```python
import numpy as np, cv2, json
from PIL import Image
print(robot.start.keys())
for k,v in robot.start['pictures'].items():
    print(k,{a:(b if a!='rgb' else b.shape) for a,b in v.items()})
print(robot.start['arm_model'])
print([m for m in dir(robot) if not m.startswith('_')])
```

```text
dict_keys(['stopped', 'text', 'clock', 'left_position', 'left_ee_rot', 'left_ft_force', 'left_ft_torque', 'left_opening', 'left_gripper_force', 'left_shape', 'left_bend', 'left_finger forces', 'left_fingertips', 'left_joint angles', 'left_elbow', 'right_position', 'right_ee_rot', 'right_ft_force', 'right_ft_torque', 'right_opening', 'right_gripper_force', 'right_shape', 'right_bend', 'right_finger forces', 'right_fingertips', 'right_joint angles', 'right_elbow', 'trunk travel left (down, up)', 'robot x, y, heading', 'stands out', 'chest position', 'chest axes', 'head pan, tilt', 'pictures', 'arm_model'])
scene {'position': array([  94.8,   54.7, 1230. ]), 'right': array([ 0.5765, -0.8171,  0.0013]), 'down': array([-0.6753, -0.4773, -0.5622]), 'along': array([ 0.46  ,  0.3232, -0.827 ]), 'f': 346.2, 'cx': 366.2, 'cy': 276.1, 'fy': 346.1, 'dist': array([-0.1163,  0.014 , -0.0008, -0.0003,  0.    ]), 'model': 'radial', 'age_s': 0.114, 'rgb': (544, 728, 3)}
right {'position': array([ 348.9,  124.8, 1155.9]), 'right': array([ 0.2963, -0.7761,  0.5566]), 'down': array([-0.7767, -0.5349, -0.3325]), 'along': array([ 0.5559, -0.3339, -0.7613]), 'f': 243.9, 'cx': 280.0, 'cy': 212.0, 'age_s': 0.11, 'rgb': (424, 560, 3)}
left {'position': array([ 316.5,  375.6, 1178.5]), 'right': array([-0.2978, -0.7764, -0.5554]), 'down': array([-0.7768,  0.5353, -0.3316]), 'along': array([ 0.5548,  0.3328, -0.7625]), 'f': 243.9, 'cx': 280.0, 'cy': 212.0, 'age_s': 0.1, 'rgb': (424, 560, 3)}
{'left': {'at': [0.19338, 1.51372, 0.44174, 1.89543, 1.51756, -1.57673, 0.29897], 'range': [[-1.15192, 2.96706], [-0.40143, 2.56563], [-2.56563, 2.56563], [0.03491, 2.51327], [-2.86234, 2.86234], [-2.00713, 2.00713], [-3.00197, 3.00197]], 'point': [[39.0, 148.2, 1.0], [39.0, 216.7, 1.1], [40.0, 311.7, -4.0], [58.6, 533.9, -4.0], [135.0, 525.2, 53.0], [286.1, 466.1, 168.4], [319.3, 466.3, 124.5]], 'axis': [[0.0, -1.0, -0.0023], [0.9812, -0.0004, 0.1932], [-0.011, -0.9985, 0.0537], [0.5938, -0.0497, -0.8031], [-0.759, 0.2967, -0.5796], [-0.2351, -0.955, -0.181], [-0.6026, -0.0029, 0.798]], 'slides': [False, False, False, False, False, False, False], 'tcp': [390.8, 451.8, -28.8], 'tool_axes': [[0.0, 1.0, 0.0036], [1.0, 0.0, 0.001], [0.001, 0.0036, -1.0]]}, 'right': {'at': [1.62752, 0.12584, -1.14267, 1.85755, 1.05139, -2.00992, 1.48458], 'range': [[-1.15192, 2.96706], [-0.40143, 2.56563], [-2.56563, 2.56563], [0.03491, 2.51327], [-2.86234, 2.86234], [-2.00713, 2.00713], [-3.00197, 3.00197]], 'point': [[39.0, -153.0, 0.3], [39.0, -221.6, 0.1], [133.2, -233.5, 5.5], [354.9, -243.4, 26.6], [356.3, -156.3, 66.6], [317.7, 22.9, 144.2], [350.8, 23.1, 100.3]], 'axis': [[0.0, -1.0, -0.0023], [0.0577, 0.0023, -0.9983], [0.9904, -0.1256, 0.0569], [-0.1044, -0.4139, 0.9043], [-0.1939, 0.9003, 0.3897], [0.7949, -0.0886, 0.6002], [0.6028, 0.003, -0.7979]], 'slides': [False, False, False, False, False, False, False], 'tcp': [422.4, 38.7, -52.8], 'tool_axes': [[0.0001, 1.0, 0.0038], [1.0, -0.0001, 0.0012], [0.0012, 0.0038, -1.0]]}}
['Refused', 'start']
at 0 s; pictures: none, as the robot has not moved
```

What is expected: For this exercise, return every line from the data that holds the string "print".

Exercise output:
print(robot.start.keys())
    print(k,{a:(b if a!='rgb' else b.shape) for a,b in v.items()})
print(robot.start['arm_model'])
print([m for m in dir(robot) if not m.startswith('_')])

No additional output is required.